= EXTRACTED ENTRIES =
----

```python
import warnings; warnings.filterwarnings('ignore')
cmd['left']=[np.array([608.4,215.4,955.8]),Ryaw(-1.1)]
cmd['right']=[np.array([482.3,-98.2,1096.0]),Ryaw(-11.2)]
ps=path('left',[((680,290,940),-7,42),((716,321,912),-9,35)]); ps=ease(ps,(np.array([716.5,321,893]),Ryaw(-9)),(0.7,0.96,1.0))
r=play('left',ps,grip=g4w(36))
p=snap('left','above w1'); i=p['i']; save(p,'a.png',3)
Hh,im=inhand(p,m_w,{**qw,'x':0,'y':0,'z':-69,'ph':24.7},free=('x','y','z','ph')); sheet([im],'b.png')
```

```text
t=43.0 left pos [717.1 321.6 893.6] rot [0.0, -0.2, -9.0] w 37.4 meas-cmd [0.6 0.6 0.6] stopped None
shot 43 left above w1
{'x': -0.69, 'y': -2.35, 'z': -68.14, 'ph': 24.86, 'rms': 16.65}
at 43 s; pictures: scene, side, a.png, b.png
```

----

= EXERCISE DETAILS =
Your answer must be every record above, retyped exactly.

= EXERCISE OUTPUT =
```python
import warnings; warnings.filterwarnings('ignore')
cmd['left']=[np.array([608.4,215.4,955.8]),Ryaw(-1.1)]
cmd['right']=[np.array([482.3,-98.2,1096.0]),Ryaw(-11.2)]
ps=path('left',[((680,290,940),-7,42),((716,321,912),-9,35)]); ps=ease(ps,(np.array([716.5,321,893]),Ryaw(-9)),(0.7,0.96,1.0))
r=play('left',ps,grip=g4w(36))
p=snap('left','above w1'); i=p['i']; save(p,'a.png',3)
Hh,im=inhand(p,m_w,{**qw,'x':0,'y':0,'z':-69,'ph':24.7},free=('x','y','z','ph')); sheet([im],'b.png')
```

```text
t=43.0 left pos [717.1 321.6 893.6] rot [0.0, -0.2, -9.0] w 37.4 meas-cmd [0.6 0.6 0.6] stopped None
shot 43 left above w1
{'x': -0.69, 'y': -2.35, 'z': -68.14, 'ph': 24.86, 'rms': 16.65}
at 43 s; pictures: scene, side, a.png, b.png
```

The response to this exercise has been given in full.